Rassegna stampa dedicata alla nuova serie di Raiuno Una grande famiglia. Dopo il buon esordio di domenica 16 aprile con 5 milioni 610 mila telespettatori (20.77% di share), la fiction con Stefania Sandrelli, Gianni Cavina, Stefania Rocca e Alessandro Gassman, ha preso il volo ottenendo nella seconda puntata in onda lunedì 17 oltre 7 milioni di telespettatori (precisamente 7 milioni 118 mila pari al 26.3% di share). La serie, scritta da Ivan Cotroneo (autore di un’altra serie cult Tutti pazzi per amore), ricorda molto Brothers&Sisters, il telefilm americano con Sally Field e Calista Flockhart chiuso dopo cinque stagioni per bassi ascolti. Infatti, come scrive Alessandra Menzani su Libero, “Se nella serie dell’Abc ambientata a Pasadena tutto parte dall’improvvisa morte del patriarca William Walker e la conseguente scoperta che l’uomo aveva pesantemente taroccato i conti dell’azienda di famiglia. Qui a lasciarci le penne dopo un quarto d’ora è Edoardo (Alessandro Gassman) che pure lui ha falsificato i bilanci, provocando un buco da 20 milioni di euro nella dita. La maggior parte delle scene di svolge a tavola, tra sorrisi e rimpianti, con i primi piani dei visi, senza parole. Come nelle fiction Usa. L’elemento clamoroso è la figura della madre-chioccia, protettiva ed affettuosa. Qui gli sceneggiatori non hanno nemmeno la fatica di cambiare il nome: si chiama Eleonora, detta Nora, come la Sally Field della serie americana. Lei è Stefania Sandrelli, bravissima. L’unica differenza di Una grande famiglia che manca il figlio gay ma ci sono le figure della nuora odiata (Stefania Rocca, soprannominata “la Trump”) e quella della segretaria attempata, quella che ne sa sempre più di tutti, interpretata da Piera Degli Esposti”.

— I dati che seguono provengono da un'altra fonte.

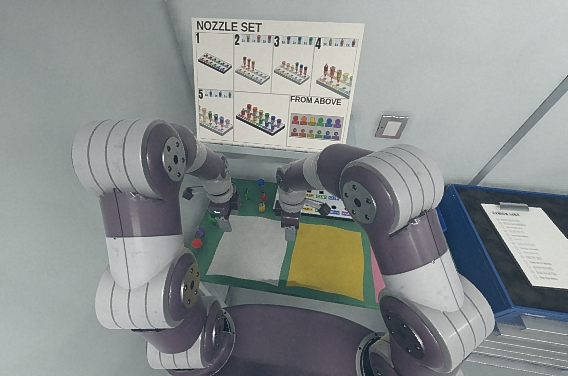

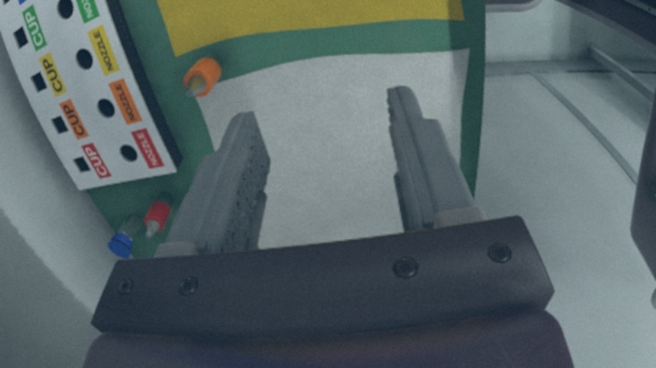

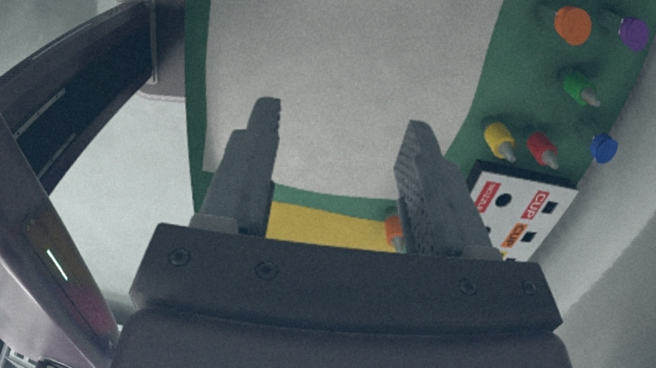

Finalmente la fiction va oltre le biografie
(A fil di rete di Aldo Grasso – Corriere della Sera) La fiction italiana dà segnali di risveglio, tenta timidamente di uscire dal guscio del biopic (tendenza agiografica), si incammina sulla strada della complessità, sia dal punto di vista narrativo che strutturale. È il caso di «Una grande famiglia», scritta da Ivan Cotroneo (molto più bravo come sceneggiatore che come regista), Stefano Bises e Monica Rametta e diretta da Riccardo Milani (Raiuno, domenica e lunedì, ore 21.30, sei puntate). È la storia di una famiglia di industriali della Brianza, i Rengoni, colpiti da un improvviso dramma: il primogenito Edoardo (Alessandro Gassman) precipita con l’ idrovolante nel lago facendo perdere le sue tracce… Eleonora (Stefania Sandrelli) ed Ernesto (Gianni Cavina), felicemente sposati da anni, hanno messo al mondo cinque figli: Edoardo (Alessandro Gassman), Laura (Sonia Bergamasco), Raoul (Giorgio Marchesi), Nicoletta (Sara Felberbaum) e Stefano (Primo Reggiani). La storia prende le mosse il giorno del sessantacinquesimo compleanno di Ernesto, quando l’ allegra brigata si prepara a festeggiarlo a Inverigo, nella grande villa di famiglia. Se viene voglia di seguire la seconda puntata significa che qualcosa è scattato, che il racconto è avvolgente, che la mescolanza dei generi (dal drama al mistery) funziona. Rispetto alla serialità americana (che Cotroneo dimostra di conoscere bene) ci sono sempre i soliti problemi della fiction nostrana. Due in particolare. Il primo riguarda gli attori: inutile stare qui a dare i voti ma, almeno da quelli che hanno alle spalle una carriera, ci si aspetterebbe qualcosa di più. E invece il talento spesso latita. Il secondo è che i personaggi non hanno mai psicologie ben scolpite. Tendono piuttosto allo psicologismo, allo stereotipo, quell’ attitudine tutta italiana a privilegiare la brodaglia psicologica rispetto a solidi valori espressivi. Tuttavia, almeno agli inizi, «Una grande famiglia», mostra un timbro di cupa ilarità, rara avis nella fiction nostrana.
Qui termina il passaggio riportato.